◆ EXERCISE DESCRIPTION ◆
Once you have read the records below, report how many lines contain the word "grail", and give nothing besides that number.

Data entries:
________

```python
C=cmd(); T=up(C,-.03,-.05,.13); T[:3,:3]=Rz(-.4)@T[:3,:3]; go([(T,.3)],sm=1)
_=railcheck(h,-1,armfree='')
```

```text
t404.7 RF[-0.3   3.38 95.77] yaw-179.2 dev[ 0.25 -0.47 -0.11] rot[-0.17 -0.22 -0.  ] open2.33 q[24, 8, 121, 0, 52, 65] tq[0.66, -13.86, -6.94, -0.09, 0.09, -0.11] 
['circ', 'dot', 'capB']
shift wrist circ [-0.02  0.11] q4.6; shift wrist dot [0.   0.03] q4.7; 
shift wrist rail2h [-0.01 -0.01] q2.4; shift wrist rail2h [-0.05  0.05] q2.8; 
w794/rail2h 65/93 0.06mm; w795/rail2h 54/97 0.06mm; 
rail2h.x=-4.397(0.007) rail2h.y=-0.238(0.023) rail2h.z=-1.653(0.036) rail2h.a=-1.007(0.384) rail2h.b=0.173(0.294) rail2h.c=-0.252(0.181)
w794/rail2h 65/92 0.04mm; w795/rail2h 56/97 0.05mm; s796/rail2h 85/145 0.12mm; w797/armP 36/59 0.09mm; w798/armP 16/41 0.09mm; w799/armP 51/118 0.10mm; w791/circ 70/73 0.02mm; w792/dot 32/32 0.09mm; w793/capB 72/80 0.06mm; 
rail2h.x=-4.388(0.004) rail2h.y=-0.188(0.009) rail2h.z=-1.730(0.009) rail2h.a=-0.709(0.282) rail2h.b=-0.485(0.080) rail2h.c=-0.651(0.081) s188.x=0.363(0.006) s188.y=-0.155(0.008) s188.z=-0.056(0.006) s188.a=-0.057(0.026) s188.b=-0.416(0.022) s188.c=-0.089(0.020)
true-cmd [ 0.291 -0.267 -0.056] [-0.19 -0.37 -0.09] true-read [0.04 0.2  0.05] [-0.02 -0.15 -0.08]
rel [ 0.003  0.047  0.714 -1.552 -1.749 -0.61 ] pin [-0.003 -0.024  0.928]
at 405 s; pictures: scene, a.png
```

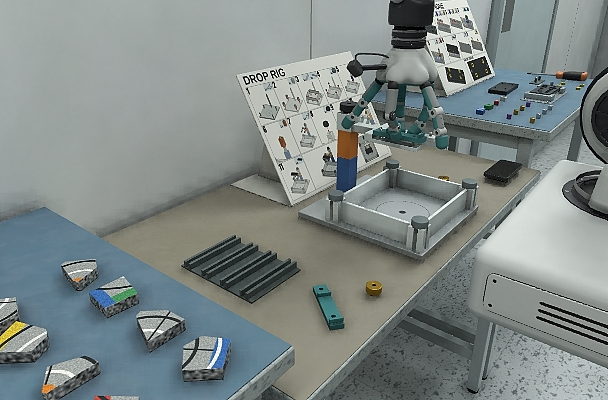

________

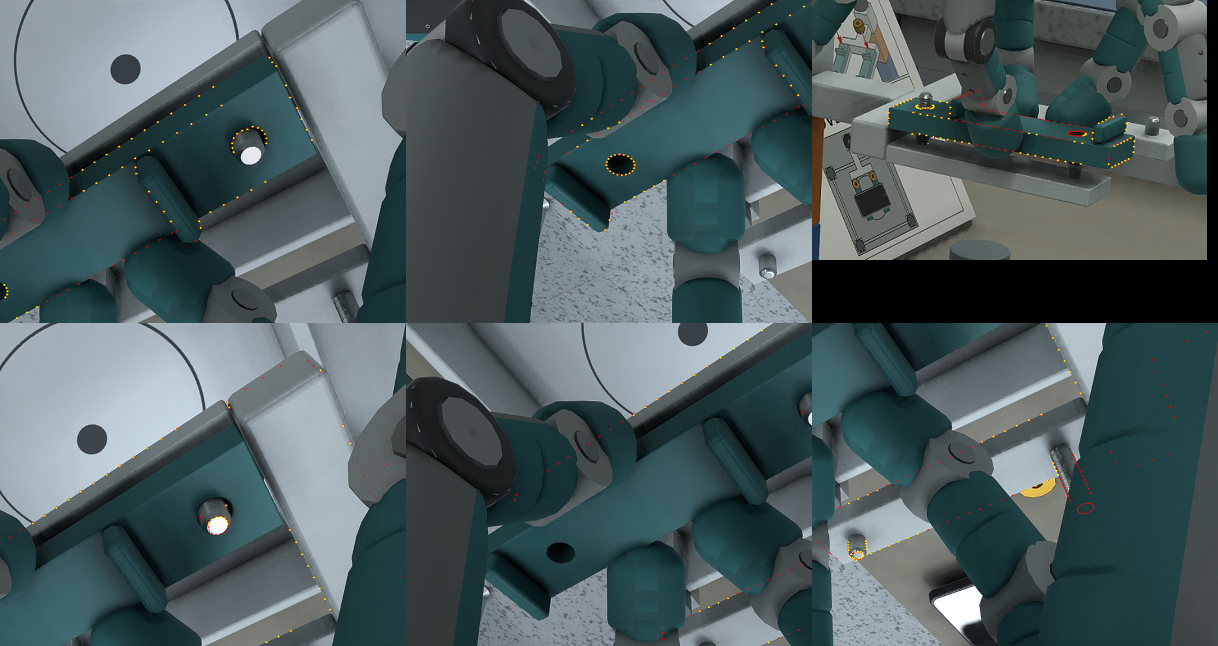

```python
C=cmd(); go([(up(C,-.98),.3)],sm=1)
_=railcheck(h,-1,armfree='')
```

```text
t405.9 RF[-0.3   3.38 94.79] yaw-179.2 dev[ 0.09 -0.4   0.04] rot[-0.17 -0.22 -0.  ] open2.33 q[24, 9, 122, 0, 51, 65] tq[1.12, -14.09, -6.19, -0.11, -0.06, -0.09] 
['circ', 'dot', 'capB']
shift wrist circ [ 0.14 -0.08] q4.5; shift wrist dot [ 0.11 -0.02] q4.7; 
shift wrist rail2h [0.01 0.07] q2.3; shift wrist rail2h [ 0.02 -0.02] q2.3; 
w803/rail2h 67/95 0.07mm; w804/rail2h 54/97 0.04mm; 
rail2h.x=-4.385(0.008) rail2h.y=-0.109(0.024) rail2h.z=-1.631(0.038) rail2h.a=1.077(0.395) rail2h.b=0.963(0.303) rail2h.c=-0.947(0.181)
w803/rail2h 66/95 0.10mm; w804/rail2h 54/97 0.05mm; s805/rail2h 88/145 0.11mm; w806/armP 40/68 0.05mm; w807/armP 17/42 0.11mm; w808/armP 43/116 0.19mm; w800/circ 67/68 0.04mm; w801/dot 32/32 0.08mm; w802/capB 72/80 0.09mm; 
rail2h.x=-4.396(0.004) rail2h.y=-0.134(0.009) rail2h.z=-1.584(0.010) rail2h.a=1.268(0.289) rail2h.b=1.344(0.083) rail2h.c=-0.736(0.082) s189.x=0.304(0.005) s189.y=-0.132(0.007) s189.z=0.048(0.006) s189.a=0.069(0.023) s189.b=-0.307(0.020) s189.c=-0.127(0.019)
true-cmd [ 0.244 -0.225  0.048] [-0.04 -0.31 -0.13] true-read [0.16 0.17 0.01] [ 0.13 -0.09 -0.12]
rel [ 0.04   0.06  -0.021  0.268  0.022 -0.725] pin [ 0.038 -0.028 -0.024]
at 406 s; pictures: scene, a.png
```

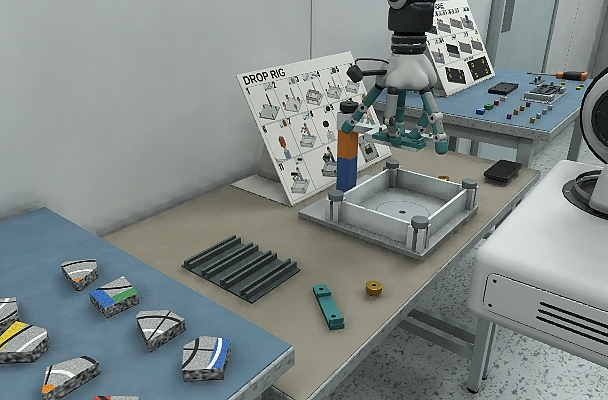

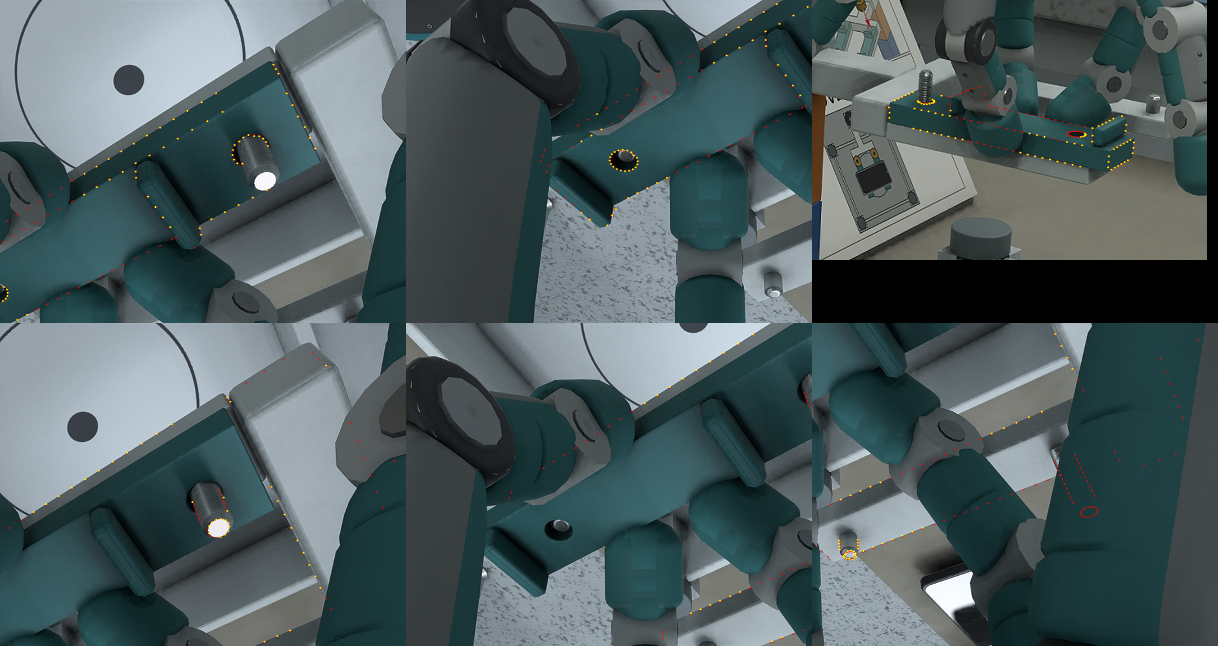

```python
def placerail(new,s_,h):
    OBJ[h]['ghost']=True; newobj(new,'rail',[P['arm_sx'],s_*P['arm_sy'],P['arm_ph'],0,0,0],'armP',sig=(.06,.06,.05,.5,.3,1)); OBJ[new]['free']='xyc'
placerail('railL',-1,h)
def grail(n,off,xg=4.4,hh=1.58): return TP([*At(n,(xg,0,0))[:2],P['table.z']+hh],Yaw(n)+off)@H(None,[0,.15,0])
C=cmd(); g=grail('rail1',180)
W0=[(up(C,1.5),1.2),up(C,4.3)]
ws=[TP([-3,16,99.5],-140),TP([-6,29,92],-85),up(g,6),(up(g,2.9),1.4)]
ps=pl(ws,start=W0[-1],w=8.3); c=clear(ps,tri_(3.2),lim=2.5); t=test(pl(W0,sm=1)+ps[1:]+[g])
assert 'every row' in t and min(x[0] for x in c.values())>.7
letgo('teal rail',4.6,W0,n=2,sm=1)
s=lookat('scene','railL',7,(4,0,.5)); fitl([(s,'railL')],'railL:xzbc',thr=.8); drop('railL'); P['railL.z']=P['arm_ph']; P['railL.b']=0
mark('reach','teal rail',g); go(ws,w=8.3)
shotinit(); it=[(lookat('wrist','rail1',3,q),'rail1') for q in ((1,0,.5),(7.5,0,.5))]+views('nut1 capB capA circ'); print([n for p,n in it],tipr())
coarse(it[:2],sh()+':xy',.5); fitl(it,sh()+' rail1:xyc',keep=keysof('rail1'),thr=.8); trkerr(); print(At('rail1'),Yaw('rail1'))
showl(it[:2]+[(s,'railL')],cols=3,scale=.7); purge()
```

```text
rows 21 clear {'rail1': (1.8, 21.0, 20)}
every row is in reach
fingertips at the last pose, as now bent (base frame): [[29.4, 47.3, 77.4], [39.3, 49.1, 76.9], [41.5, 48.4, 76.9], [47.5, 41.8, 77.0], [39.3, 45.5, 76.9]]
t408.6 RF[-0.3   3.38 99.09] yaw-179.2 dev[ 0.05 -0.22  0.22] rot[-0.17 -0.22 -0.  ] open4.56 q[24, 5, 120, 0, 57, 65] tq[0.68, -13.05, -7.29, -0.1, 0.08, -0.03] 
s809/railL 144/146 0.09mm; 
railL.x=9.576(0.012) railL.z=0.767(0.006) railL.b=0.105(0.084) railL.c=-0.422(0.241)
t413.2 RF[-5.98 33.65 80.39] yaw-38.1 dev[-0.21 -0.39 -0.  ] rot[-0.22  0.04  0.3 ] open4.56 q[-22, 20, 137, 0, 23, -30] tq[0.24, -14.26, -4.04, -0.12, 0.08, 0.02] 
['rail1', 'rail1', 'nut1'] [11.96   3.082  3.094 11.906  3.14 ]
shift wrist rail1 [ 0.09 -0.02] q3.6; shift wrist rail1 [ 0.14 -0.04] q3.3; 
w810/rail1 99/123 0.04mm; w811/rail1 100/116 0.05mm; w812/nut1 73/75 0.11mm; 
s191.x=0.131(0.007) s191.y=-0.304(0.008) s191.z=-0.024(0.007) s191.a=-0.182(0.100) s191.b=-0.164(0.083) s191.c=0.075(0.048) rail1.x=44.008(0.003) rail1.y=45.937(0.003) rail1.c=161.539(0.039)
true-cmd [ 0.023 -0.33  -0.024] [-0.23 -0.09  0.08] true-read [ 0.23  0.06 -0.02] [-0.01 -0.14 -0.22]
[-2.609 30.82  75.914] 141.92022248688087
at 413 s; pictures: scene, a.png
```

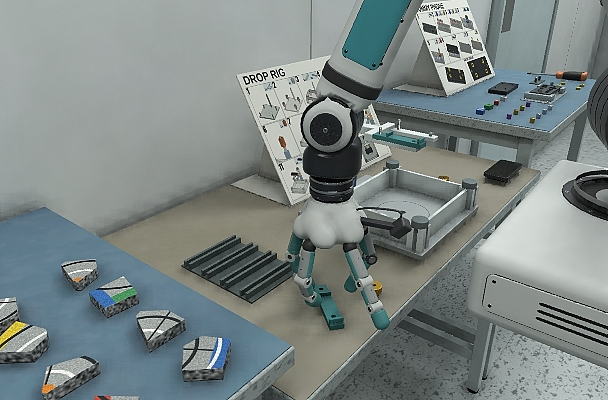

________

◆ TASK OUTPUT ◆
2